To cure this situation might be an impossible task were it not that the various spiritual traditions are highly resilient and enduring. Although neglected and abused in a thousand ways, they remain unalterably alive. Now these traditions suggest anew their remedy for the situation. As we seek to escape from the wasteland about us, we witness these ancient springs once again flowing with cool water capable of sustaining us on the next phase of our journey. Contemplative traditions are renewed, prayer is again a source of wisdom, and the healing power of silence is rediscovered. As the need for a more mystical relationship with the Earth becomes more widespread, education could become an initiation into a wisdom tradition rather than simply an acquisition of factual data. A comprehensive program of spiritual reconciliation begins to emerge, for now it is clear that to save ourselves we must save the totality of the human community as well as the totality of the Earth upon which we live. Above all, we begin to understand the deeper dimensions of the present historical crisis.

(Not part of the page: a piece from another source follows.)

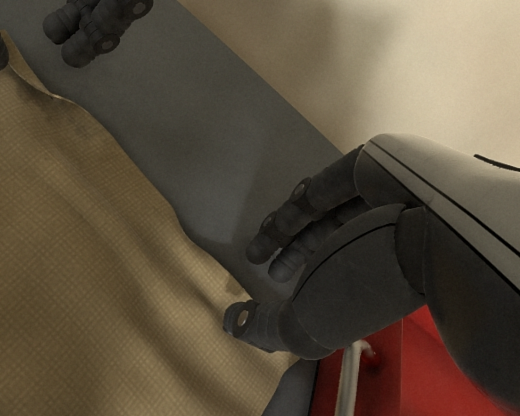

A more creative phase of the journey to our authentic self is resumed. Personalities of comprehensive vision and all-embracing human sensitivities emerge: those who assume the human heritage as their own heritage, who are capable both of intensive engagement in human affairs and of detachment proper to an authentic personality, who combine an understanding of the ages with profound insight, interest, and sympathy for the work of scientists and technologists. Within this context, the individual person engaging in his or her own interior journey feels the support and guidance handed down from the past in the multiple traditions of humankind. All this belongs to each person, for now indeed the spiritual heritage of humankind is the spiritual heritage of all. In a reciprocal manner, the individual can feel that in and through self-integration a healing comes to all. Thus the great journey is forwarded to the fullness of the real, and the interior self and the human community are brought into the divine presence.

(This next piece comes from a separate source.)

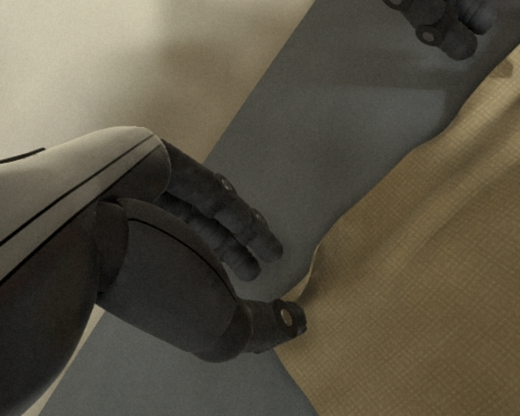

In this manner, a person is in communion with humans everywhere. We no longer divide humans into “we” and “they”; we no longer think of an effective spirituality for one segment of the community. However sublime such a spirituality, it would not emerge from the integral human tradition or the integral divine revelation; it would be lacking in its proper center, its proper focus, and could doubtfully sustain itself in any ultimate sense. A broader communion is needed. The journey of the individual and the particular group can no longer be separated from the journey of the human community. Indeed, the individual is instructed and sustained by this universal pilgrim community, and the individual brings to this community the special presence, abilities, and insights that he or she is able to give. The more intimate and the more universal our communion, the more sublime the presence of the human, the cosmic, and the divine realms are to one another. In this manner we attain our authentic existence; an integral form of contemporary spirituality is established.